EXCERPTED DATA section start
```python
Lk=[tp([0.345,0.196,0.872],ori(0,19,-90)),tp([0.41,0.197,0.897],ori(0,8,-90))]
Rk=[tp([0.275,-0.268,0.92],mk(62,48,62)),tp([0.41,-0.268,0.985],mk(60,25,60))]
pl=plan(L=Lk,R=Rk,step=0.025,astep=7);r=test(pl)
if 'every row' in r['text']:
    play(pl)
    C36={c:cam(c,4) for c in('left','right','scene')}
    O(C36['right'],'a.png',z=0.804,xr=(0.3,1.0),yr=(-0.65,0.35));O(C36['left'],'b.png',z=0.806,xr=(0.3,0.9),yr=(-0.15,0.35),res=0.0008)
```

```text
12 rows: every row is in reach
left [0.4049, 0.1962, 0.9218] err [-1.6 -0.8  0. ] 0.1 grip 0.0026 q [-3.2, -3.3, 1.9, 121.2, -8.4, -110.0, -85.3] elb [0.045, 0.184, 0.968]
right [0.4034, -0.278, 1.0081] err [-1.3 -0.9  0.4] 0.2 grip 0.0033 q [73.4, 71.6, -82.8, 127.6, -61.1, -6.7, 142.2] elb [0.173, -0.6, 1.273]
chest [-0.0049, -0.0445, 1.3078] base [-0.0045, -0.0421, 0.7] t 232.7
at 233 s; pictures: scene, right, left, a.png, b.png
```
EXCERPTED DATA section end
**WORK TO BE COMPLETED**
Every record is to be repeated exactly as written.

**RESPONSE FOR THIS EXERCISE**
```python
Lk=[tp([0.345,0.196,0.872],ori(0,19,-90)),tp([0.41,0.197,0.897],ori(0,8,-90))]
Rk=[tp([0.275,-0.268,0.92],mk(62,48,62)),tp([0.41,-0.268,0.985],mk(60,25,60))]
pl=plan(L=Lk,R=Rk,step=0.025,astep=7);r=test(pl)
if 'every row' in r['text']:
    play(pl)
    C36={c:cam(c,4) for c in('left','right','scene')}
    O(C36['right'],'a.png',z=0.804,xr=(0.3,1.0),yr=(-0.65,0.35));O(C36['left'],'b.png',z=0.806,xr=(0.3,0.9),yr=(-0.15,0.35),res=0.0008)
```

```text
12 rows: every row is in reach
left [0.4049, 0.1962, 0.9218] err [-1.6 -0.8  0. ] 0.1 grip 0.0026 q [-3.2, -3.3, 1.9, 121.2, -8.4, -110.0, -85.3] elb [0.045, 0.184, 0.968]
right [0.4034, -0.278, 1.0081] err [-1.3 -0.9  0.4] 0.2 grip 0.0033 q [73.4, 71.6, -82.8, 127.6, -61.1, -6.7, 142.2] elb [0.173, -0.6, 1.273]
chest [-0.0049, -0.0445, 1.3078] base [-0.0045, -0.0421, 0.7] t 232.7
at 233 s; pictures: scene, right, left, a.png, b.png
```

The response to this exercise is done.